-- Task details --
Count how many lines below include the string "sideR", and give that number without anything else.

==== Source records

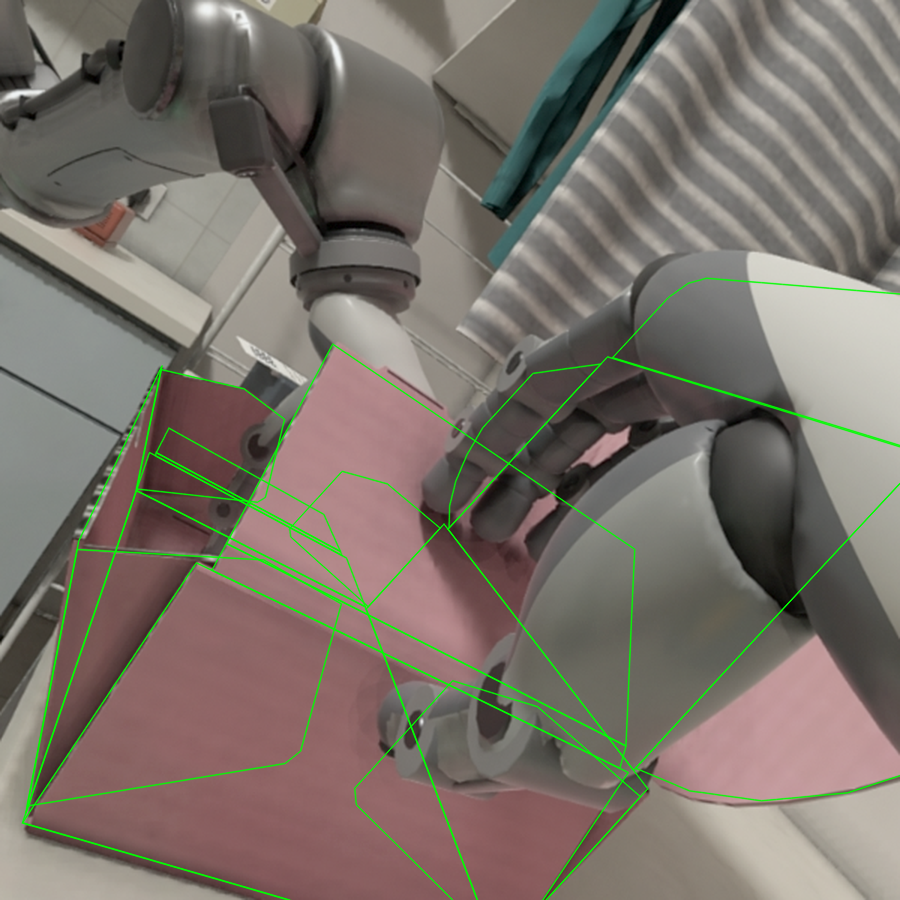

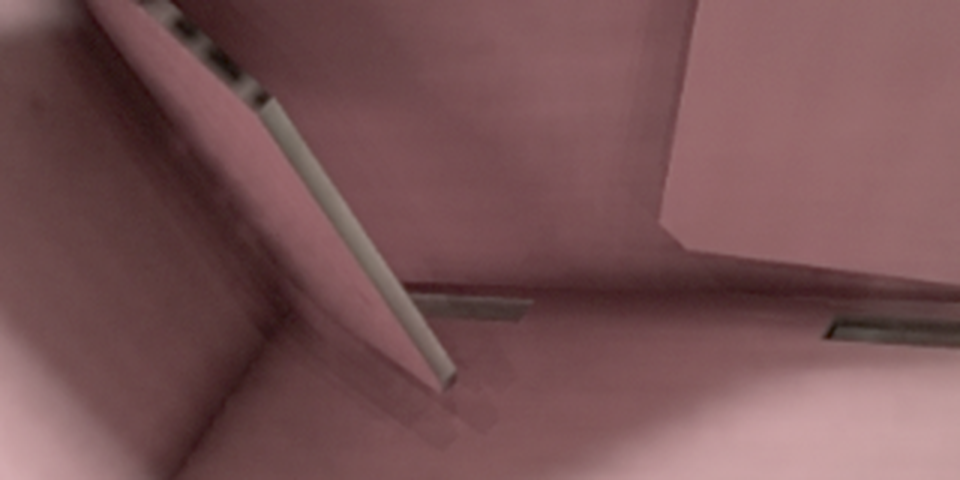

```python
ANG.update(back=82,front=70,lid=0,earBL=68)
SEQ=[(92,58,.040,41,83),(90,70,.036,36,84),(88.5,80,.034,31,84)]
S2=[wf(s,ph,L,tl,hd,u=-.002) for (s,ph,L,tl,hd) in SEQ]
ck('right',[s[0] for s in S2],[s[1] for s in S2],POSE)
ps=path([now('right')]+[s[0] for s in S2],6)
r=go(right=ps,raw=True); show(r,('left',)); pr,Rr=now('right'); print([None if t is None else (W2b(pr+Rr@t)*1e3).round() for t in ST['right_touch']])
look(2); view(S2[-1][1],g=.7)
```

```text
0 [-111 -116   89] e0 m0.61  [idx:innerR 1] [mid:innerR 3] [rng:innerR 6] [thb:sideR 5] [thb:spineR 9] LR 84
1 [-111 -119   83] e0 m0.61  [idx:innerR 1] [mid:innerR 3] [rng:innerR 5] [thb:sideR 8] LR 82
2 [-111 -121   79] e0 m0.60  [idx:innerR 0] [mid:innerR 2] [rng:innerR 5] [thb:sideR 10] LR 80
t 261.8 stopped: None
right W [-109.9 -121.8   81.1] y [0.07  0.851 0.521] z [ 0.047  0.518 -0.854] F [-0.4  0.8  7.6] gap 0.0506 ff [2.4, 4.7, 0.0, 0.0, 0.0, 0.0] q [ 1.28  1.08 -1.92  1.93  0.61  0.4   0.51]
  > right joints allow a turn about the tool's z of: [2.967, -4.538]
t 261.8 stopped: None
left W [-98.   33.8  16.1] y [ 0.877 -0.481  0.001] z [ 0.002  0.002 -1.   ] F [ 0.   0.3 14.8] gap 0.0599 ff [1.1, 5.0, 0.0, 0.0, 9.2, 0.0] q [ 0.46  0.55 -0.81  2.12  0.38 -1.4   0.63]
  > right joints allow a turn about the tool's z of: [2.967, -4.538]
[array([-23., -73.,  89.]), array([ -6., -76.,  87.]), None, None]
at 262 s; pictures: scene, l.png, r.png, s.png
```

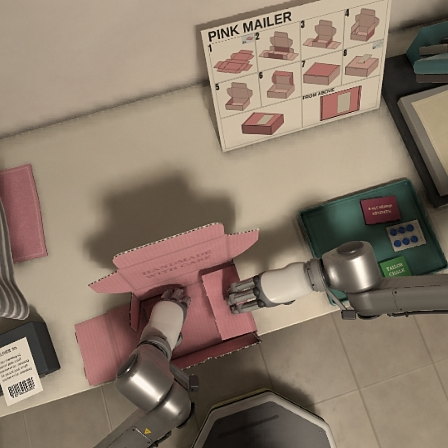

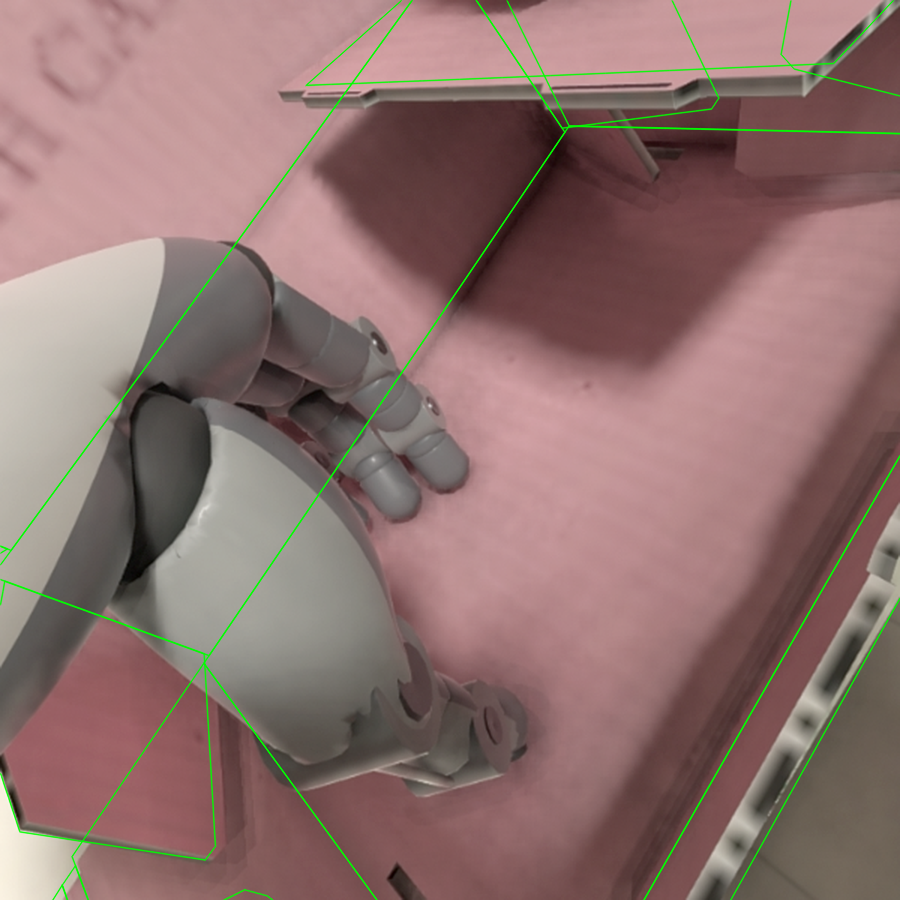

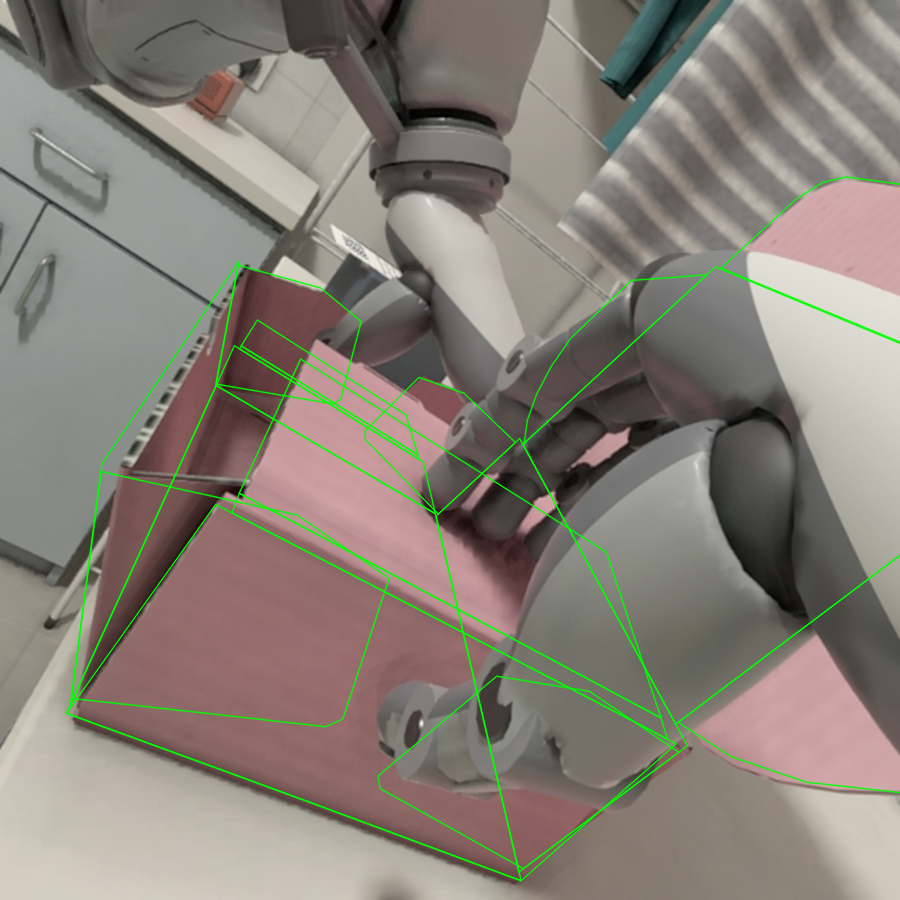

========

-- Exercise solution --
3